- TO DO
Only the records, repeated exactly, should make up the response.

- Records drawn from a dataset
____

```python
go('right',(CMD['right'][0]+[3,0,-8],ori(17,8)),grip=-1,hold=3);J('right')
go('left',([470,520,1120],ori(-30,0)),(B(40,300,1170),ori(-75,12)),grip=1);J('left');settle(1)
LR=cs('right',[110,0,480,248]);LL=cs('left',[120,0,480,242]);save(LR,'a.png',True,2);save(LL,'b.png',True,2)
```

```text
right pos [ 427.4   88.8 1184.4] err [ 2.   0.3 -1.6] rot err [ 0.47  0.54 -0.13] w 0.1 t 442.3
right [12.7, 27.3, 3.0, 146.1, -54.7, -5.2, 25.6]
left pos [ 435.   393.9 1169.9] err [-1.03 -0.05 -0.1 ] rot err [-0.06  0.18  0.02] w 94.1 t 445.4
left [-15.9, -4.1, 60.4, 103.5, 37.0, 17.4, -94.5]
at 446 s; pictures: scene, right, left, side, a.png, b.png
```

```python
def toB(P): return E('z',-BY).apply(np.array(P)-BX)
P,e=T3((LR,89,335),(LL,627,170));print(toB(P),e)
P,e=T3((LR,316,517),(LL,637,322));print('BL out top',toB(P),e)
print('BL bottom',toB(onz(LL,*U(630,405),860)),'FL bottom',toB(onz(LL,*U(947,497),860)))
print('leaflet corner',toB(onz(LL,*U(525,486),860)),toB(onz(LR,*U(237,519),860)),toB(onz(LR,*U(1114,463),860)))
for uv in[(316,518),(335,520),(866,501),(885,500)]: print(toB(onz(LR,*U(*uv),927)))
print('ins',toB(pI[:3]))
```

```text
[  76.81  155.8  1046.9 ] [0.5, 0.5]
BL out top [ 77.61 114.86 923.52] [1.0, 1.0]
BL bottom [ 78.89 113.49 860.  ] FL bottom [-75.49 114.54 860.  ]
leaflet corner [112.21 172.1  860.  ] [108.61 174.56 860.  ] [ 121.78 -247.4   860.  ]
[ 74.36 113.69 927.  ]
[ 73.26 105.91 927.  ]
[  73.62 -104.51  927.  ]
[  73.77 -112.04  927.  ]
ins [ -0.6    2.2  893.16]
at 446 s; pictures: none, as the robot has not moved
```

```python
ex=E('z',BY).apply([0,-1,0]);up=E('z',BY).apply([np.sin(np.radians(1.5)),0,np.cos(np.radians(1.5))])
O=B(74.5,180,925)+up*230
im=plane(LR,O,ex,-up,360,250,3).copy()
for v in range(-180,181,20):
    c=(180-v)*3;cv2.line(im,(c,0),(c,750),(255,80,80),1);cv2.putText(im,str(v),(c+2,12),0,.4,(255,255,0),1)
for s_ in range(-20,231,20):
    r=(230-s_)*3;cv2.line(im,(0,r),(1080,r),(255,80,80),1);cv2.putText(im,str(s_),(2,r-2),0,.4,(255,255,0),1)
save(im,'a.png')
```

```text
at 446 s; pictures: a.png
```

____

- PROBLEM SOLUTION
```python
go('right',(CMD['right'][0]+[3,0,-8],ori(17,8)),grip=-1,hold=3);J('right')
go('left',([470,520,1120],ori(-30,0)),(B(40,300,1170),ori(-75,12)),grip=1);J('left');settle(1)
LR=cs('right',[110,0,480,248]);LL=cs('left',[120,0,480,242]);save(LR,'a.png',True,2);save(LL,'b.png',True,2)
```

```text
right pos [ 427.4   88.8 1184.4] err [ 2.   0.3 -1.6] rot err [ 0.47  0.54 -0.13] w 0.1 t 442.3
right [12.7, 27.3, 3.0, 146.1, -54.7, -5.2, 25.6]
left pos [ 435.   393.9 1169.9] err [-1.03 -0.05 -0.1 ] rot err [-0.06  0.18  0.02] w 94.1 t 445.4
left [-15.9, -4.1, 60.4, 103.5, 37.0, 17.4, -94.5]
at 446 s; pictures: scene, right, left, side, a.png, b.png
```

```python
def toB(P): return E('z',-BY).apply(np.array(P)-BX)
P,e=T3((LR,89,335),(LL,627,170));print(toB(P),e)
P,e=T3((LR,316,517),(LL,637,322));print('BL out top',toB(P),e)
print('BL bottom',toB(onz(LL,*U(630,405),860)),'FL bottom',toB(onz(LL,*U(947,497),860)))
print('leaflet corner',toB(onz(LL,*U(525,486),860)),toB(onz(LR,*U(237,519),860)),toB(onz(LR,*U(1114,463),860)))
for uv in[(316,518),(335,520),(866,501),(885,500)]: print(toB(onz(LR,*U(*uv),927)))
print('ins',toB(pI[:3]))
```

```text
[  76.81  155.8  1046.9 ] [0.5, 0.5]
BL out top [ 77.61 114.86 923.52] [1.0, 1.0]
BL bottom [ 78.89 113.49 860.  ] FL bottom [-75.49 114.54 860.  ]
leaflet corner [112.21 172.1  860.  ] [108.61 174.56 860.  ] [ 121.78 -247.4   860.  ]
[ 74.36 113.69 927.  ]
[ 73.26 105.91 927.  ]
[  73.62 -104.51  927.  ]
[  73.77 -112.04  927.  ]
ins [ -0.6    2.2  893.16]
at 446 s; pictures: none, as the robot has not moved
```

```python
ex=E('z',BY).apply([0,-1,0]);up=E('z',BY).apply([np.sin(np.radians(1.5)),0,np.cos(np.radians(1.5))])
O=B(74.5,180,925)+up*230
im=plane(LR,O,ex,-up,360,250,3).copy()
for v in range(-180,181,20):
    c=(180-v)*3;cv2.line(im,(c,0),(c,750),(255,80,80),1);cv2.putText(im,str(v),(c+2,12),0,.4,(255,255,0),1)
for s_ in range(-20,231,20):
    r=(230-s_)*3;cv2.line(im,(0,r),(1080,r),(255,80,80),1);cv2.putText(im,str(s_),(2,r-2),0,.4,(255,255,0),1)
save(im,'a.png')
```

```text
at 446 s; pictures: a.png
```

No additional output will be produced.